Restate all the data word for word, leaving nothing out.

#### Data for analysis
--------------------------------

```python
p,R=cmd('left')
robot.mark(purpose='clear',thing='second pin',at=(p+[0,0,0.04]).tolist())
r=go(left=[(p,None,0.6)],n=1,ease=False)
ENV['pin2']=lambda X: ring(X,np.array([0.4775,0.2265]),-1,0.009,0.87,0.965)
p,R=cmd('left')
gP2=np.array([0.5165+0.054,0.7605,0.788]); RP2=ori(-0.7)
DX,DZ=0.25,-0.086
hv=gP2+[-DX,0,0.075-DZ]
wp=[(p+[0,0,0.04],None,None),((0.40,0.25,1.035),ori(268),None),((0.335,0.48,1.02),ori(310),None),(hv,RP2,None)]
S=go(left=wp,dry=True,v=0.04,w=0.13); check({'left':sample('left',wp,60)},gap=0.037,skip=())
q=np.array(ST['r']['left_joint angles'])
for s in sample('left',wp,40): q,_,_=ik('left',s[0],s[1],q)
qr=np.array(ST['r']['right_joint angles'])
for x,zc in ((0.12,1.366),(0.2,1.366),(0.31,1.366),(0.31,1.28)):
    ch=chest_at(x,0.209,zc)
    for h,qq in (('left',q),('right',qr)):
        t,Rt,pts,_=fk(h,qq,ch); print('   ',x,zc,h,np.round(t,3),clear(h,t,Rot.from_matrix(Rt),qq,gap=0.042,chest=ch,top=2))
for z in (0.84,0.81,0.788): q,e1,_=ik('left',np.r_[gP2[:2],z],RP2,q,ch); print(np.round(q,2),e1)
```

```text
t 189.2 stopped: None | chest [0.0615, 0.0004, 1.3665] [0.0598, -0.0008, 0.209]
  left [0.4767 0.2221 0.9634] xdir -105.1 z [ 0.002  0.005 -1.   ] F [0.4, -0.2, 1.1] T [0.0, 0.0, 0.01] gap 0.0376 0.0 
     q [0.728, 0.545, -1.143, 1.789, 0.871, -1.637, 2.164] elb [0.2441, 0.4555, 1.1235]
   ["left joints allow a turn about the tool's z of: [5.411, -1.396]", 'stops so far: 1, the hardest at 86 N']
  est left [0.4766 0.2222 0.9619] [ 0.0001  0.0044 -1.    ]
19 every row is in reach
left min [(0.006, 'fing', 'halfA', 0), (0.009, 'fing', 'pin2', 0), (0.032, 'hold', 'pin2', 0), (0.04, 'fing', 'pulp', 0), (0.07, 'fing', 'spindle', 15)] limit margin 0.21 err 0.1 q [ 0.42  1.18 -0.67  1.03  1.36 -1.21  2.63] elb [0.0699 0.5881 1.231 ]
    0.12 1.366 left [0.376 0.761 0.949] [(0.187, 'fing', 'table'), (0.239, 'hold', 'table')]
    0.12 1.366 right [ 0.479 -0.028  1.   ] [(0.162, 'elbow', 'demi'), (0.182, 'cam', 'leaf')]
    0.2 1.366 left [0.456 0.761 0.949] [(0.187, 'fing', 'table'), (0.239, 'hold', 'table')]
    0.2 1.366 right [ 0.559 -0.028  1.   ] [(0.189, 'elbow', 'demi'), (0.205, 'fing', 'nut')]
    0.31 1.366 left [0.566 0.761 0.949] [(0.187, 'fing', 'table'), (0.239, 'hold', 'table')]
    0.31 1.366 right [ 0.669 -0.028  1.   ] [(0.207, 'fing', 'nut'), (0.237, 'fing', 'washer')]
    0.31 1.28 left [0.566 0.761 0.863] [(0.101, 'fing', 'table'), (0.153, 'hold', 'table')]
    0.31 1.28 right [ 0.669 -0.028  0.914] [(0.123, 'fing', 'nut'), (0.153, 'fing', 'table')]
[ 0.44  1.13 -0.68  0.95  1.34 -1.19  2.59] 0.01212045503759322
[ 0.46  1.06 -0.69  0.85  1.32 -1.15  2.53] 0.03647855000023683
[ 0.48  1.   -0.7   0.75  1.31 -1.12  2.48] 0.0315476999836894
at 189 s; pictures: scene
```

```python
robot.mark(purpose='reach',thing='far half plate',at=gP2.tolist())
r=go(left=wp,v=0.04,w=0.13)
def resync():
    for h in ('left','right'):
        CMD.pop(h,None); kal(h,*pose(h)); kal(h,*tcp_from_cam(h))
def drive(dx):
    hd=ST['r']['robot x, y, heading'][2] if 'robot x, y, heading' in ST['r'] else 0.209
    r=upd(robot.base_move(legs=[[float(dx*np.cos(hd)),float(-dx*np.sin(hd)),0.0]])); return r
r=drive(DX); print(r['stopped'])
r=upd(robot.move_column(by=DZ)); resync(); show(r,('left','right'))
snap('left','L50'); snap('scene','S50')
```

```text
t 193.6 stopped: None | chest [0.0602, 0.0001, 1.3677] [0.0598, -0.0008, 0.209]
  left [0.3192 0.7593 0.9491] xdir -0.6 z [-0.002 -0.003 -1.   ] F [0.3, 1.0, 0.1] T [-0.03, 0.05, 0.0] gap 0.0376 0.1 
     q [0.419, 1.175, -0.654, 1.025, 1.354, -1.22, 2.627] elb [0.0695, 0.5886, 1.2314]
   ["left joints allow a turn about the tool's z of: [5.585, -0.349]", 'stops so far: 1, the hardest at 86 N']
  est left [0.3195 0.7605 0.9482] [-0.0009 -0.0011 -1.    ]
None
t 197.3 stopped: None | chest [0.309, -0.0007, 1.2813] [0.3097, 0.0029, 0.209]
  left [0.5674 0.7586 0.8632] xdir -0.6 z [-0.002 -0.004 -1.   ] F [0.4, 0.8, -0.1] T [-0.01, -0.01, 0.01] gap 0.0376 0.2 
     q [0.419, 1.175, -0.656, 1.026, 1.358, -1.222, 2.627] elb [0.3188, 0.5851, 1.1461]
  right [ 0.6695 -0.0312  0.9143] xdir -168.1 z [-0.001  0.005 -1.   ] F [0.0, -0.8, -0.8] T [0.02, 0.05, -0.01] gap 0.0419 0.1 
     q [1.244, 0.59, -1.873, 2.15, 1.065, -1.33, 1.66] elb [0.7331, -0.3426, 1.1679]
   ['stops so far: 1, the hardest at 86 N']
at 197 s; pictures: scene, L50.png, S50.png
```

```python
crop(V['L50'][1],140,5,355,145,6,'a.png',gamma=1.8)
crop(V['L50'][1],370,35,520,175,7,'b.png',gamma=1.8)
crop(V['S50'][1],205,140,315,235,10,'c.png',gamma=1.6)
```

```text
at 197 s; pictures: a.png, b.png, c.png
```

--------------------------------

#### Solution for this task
```python
p,R=cmd('left')
robot.mark(purpose='clear',thing='second pin',at=(p+[0,0,0.04]).tolist())
r=go(left=[(p,None,0.6)],n=1,ease=False)
ENV['pin2']=lambda X: ring(X,np.array([0.4775,0.2265]),-1,0.009,0.87,0.965)
p,R=cmd('left')
gP2=np.array([0.5165+0.054,0.7605,0.788]); RP2=ori(-0.7)
DX,DZ=0.25,-0.086
hv=gP2+[-DX,0,0.075-DZ]
wp=[(p+[0,0,0.04],None,None),((0.40,0.25,1.035),ori(268),None),((0.335,0.48,1.02),ori(310),None),(hv,RP2,None)]
S=go(left=wp,dry=True,v=0.04,w=0.13); check({'left':sample('left',wp,60)},gap=0.037,skip=())
q=np.array(ST['r']['left_joint angles'])
for s in sample('left',wp,40): q,_,_=ik('left',s[0],s[1],q)
qr=np.array(ST['r']['right_joint angles'])
for x,zc in ((0.12,1.366),(0.2,1.366),(0.31,1.366),(0.31,1.28)):
    ch=chest_at(x,0.209,zc)
    for h,qq in (('left',q),('right',qr)):
        t,Rt,pts,_=fk(h,qq,ch); print('   ',x,zc,h,np.round(t,3),clear(h,t,Rot.from_matrix(Rt),qq,gap=0.042,chest=ch,top=2))
for z in (0.84,0.81,0.788): q,e1,_=ik('left',np.r_[gP2[:2],z],RP2,q,ch); print(np.round(q,2),e1)
```

```text
t 189.2 stopped: None | chest [0.0615, 0.0004, 1.3665] [0.0598, -0.0008, 0.209]
  left [0.4767 0.2221 0.9634] xdir -105.1 z [ 0.002  0.005 -1.   ] F [0.4, -0.2, 1.1] T [0.0, 0.0, 0.01] gap 0.0376 0.0 
     q [0.728, 0.545, -1.143, 1.789, 0.871, -1.637, 2.164] elb [0.2441, 0.4555, 1.1235]
   ["left joints allow a turn about the tool's z of: [5.411, -1.396]", 'stops so far: 1, the hardest at 86 N']
  est left [0.4766 0.2222 0.9619] [ 0.0001  0.0044 -1.    ]
19 every row is in reach
left min [(0.006, 'fing', 'halfA', 0), (0.009, 'fing', 'pin2', 0), (0.032, 'hold', 'pin2', 0), (0.04, 'fing', 'pulp', 0), (0.07, 'fing', 'spindle', 15)] limit margin 0.21 err 0.1 q [ 0.42  1.18 -0.67  1.03  1.36 -1.21  2.63] elb [0.0699 0.5881 1.231 ]
    0.12 1.366 left [0.376 0.761 0.949] [(0.187, 'fing', 'table'), (0.239, 'hold', 'table')]
    0.12 1.366 right [ 0.479 -0.028  1.   ] [(0.162, 'elbow', 'demi'), (0.182, 'cam', 'leaf')]
    0.2 1.366 left [0.456 0.761 0.949] [(0.187, 'fing', 'table'), (0.239, 'hold', 'table')]
    0.2 1.366 right [ 0.559 -0.028  1.   ] [(0.189, 'elbow', 'demi'), (0.205, 'fing', 'nut')]
    0.31 1.366 left [0.566 0.761 0.949] [(0.187, 'fing', 'table'), (0.239, 'hold', 'table')]
    0.31 1.366 right [ 0.669 -0.028  1.   ] [(0.207, 'fing', 'nut'), (0.237, 'fing', 'washer')]
    0.31 1.28 left [0.566 0.761 0.863] [(0.101, 'fing', 'table'), (0.153, 'hold', 'table')]
    0.31 1.28 right [ 0.669 -0.028  0.914] [(0.123, 'fing', 'nut'), (0.153, 'fing', 'table')]
[ 0.44  1.13 -0.68  0.95  1.34 -1.19  2.59] 0.01212045503759322
[ 0.46  1.06 -0.69  0.85  1.32 -1.15  2.53] 0.03647855000023683
[ 0.48  1.   -0.7   0.75  1.31 -1.12  2.48] 0.0315476999836894
at 189 s; pictures: scene
```

```python
robot.mark(purpose='reach',thing='far half plate',at=gP2.tolist())
r=go(left=wp,v=0.04,w=0.13)
def resync():
    for h in ('left','right'):
        CMD.pop(h,None); kal(h,*pose(h)); kal(h,*tcp_from_cam(h))
def drive(dx):
    hd=ST['r']['robot x, y, heading'][2] if 'robot x, y, heading' in ST['r'] else 0.209
    r=upd(robot.base_move(legs=[[float(dx*np.cos(hd)),float(-dx*np.sin(hd)),0.0]])); return r
r=drive(DX); print(r['stopped'])
r=upd(robot.move_column(by=DZ)); resync(); show(r,('left','right'))
snap('left','L50'); snap('scene','S50')
```

```text
t 193.6 stopped: None | chest [0.0602, 0.0001, 1.3677] [0.0598, -0.0008, 0.209]
  left [0.3192 0.7593 0.9491] xdir -0.6 z [-0.002 -0.003 -1.   ] F [0.3, 1.0, 0.1] T [-0.03, 0.05, 0.0] gap 0.0376 0.1 
     q [0.419, 1.175, -0.654, 1.025, 1.354, -1.22, 2.627] elb [0.0695, 0.5886, 1.2314]
   ["left joints allow a turn about the tool's z of: [5.585, -0.349]", 'stops so far: 1, the hardest at 86 N']
  est left [0.3195 0.7605 0.9482] [-0.0009 -0.0011 -1.    ]
None
t 197.3 stopped: None | chest [0.309, -0.0007, 1.2813] [0.3097, 0.0029, 0.209]
  left [0.5674 0.7586 0.8632] xdir -0.6 z [-0.002 -0.004 -1.   ] F [0.4, 0.8, -0.1] T [-0.01, -0.01, 0.01] gap 0.0376 0.2 
     q [0.419, 1.175, -0.656, 1.026, 1.358, -1.222, 2.627] elb [0.3188, 0.5851, 1.1461]
  right [ 0.6695 -0.0312  0.9143] xdir -168.1 z [-0.001  0.005 -1.   ] F [0.0, -0.8, -0.8] T [0.02, 0.05, -0.01] gap 0.0419 0.1 
     q [1.244, 0.59, -1.873, 2.15, 1.065, -1.33, 1.66] elb [0.7331, -0.3426, 1.1679]
   ['stops so far: 1, the hardest at 86 N']
at 197 s; pictures: scene, L50.png, S50.png
```

```python
crop(V['L50'][1],140,5,355,145,6,'a.png',gamma=1.8)
crop(V['L50'][1],370,35,520,175,7,'b.png',gamma=1.8)
crop(V['S50'][1],205,140,315,235,10,'c.png',gamma=1.6)
```

```text
at 197 s; pictures: a.png, b.png, c.png
```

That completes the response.